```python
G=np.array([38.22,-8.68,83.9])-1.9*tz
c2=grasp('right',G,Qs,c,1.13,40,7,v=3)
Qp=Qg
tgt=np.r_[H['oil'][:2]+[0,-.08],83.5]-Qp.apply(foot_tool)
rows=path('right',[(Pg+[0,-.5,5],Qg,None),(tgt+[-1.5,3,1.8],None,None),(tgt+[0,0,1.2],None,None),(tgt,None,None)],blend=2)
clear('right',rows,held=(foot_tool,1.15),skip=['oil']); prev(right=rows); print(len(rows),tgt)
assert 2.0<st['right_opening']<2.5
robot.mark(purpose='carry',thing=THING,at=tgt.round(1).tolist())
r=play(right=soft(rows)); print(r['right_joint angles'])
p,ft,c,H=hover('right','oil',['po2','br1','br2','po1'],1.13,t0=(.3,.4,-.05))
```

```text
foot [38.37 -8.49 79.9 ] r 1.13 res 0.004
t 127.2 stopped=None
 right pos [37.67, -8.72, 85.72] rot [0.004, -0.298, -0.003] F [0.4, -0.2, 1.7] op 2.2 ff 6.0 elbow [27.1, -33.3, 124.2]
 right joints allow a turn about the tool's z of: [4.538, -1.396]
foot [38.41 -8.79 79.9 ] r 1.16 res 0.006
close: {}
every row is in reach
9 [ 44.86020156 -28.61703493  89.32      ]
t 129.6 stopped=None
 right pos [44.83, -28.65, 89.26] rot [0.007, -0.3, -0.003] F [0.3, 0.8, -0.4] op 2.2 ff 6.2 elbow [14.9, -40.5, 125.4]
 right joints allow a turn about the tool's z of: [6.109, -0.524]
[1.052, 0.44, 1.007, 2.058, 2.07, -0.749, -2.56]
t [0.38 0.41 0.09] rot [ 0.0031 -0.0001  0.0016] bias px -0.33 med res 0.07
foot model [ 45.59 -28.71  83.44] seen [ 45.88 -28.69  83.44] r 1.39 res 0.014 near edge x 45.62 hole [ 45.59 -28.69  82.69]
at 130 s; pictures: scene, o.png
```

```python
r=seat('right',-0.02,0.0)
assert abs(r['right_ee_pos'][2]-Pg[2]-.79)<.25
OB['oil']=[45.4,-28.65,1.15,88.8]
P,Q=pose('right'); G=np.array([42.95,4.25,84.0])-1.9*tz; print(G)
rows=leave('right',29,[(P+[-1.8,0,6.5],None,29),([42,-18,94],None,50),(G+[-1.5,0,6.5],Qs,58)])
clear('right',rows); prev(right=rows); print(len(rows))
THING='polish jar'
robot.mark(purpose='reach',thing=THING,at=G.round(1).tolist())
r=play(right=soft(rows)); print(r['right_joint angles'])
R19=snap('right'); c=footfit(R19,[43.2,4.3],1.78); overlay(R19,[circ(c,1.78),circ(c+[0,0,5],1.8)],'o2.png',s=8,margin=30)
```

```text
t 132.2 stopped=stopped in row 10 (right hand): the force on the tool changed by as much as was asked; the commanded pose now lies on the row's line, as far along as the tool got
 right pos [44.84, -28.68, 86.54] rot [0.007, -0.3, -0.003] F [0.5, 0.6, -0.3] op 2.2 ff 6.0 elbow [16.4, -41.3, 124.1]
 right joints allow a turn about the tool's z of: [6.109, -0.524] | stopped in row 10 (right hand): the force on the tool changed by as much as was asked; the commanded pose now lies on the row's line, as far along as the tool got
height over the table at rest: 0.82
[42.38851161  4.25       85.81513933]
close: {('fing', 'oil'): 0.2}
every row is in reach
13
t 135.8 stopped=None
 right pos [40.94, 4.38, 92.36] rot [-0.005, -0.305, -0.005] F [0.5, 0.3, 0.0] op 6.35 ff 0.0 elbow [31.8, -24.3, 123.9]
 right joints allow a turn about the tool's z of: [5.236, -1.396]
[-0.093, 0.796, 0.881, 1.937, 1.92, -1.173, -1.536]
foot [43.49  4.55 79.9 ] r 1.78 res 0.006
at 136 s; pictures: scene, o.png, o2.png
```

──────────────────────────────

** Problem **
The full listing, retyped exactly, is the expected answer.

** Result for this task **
```python
G=np.array([38.22,-8.68,83.9])-1.9*tz
c2=grasp('right',G,Qs,c,1.13,40,7,v=3)
Qp=Qg
tgt=np.r_[H['oil'][:2]+[0,-.08],83.5]-Qp.apply(foot_tool)
rows=path('right',[(Pg+[0,-.5,5],Qg,None),(tgt+[-1.5,3,1.8],None,None),(tgt+[0,0,1.2],None,None),(tgt,None,None)],blend=2)
clear('right',rows,held=(foot_tool,1.15),skip=['oil']); prev(right=rows); print(len(rows),tgt)
assert 2.0<st['right_opening']<2.5
robot.mark(purpose='carry',thing=THING,at=tgt.round(1).tolist())
r=play(right=soft(rows)); print(r['right_joint angles'])
p,ft,c,H=hover('right','oil',['po2','br1','br2','po1'],1.13,t0=(.3,.4,-.05))
```

```text
foot [38.37 -8.49 79.9 ] r 1.13 res 0.004
t 127.2 stopped=None
 right pos [37.67, -8.72, 85.72] rot [0.004, -0.298, -0.003] F [0.4, -0.2, 1.7] op 2.2 ff 6.0 elbow [27.1, -33.3, 124.2]
 right joints allow a turn about the tool's z of: [4.538, -1.396]
foot [38.41 -8.79 79.9 ] r 1.16 res 0.006
close: {}
every row is in reach
9 [ 44.86020156 -28.61703493  89.32      ]
t 129.6 stopped=None
 right pos [44.83, -28.65, 89.26] rot [0.007, -0.3, -0.003] F [0.3, 0.8, -0.4] op 2.2 ff 6.2 elbow [14.9, -40.5, 125.4]
 right joints allow a turn about the tool's z of: [6.109, -0.524]
[1.052, 0.44, 1.007, 2.058, 2.07, -0.749, -2.56]
t [0.38 0.41 0.09] rot [ 0.0031 -0.0001  0.0016] bias px -0.33 med res 0.07
foot model [ 45.59 -28.71  83.44] seen [ 45.88 -28.69  83.44] r 1.39 res 0.014 near edge x 45.62 hole [ 45.59 -28.69  82.69]
at 130 s; pictures: scene, o.png
```

```python
r=seat('right',-0.02,0.0)
assert abs(r['right_ee_pos'][2]-Pg[2]-.79)<.25
OB['oil']=[45.4,-28.65,1.15,88.8]
P,Q=pose('right'); G=np.array([42.95,4.25,84.0])-1.9*tz; print(G)
rows=leave('right',29,[(P+[-1.8,0,6.5],None,29),([42,-18,94],None,50),(G+[-1.5,0,6.5],Qs,58)])
clear('right',rows); prev(right=rows); print(len(rows))
THING='polish jar'
robot.mark(purpose='reach',thing=THING,at=G.round(1).tolist())
r=play(right=soft(rows)); print(r['right_joint angles'])
R19=snap('right'); c=footfit(R19,[43.2,4.3],1.78); overlay(R19,[circ(c,1.78),circ(c+[0,0,5],1.8)],'o2.png',s=8,margin=30)
```

```text
t 132.2 stopped=stopped in row 10 (right hand): the force on the tool changed by as much as was asked; the commanded pose now lies on the row's line, as far along as the tool got
 right pos [44.84, -28.68, 86.54] rot [0.007, -0.3, -0.003] F [0.5, 0.6, -0.3] op 2.2 ff 6.0 elbow [16.4, -41.3, 124.1]
 right joints allow a turn about the tool's z of: [6.109, -0.524] | stopped in row 10 (right hand): the force on the tool changed by as much as was asked; the commanded pose now lies on the row's line, as far along as the tool got
height over the table at rest: 0.82
[42.38851161  4.25       85.81513933]
close: {('fing', 'oil'): 0.2}
every row is in reach
13
t 135.8 stopped=None
 right pos [40.94, 4.38, 92.36] rot [-0.005, -0.305, -0.005] F [0.5, 0.3, 0.0] op 6.35 ff 0.0 elbow [31.8, -24.3, 123.9]
 right joints allow a turn about the tool's z of: [5.236, -1.396]
[-0.093, 0.796, 0.881, 1.937, 1.92, -1.173, -1.536]
foot [43.49  4.55 79.9 ] r 1.78 res 0.006
at 136 s; pictures: scene, o.png, o2.png
```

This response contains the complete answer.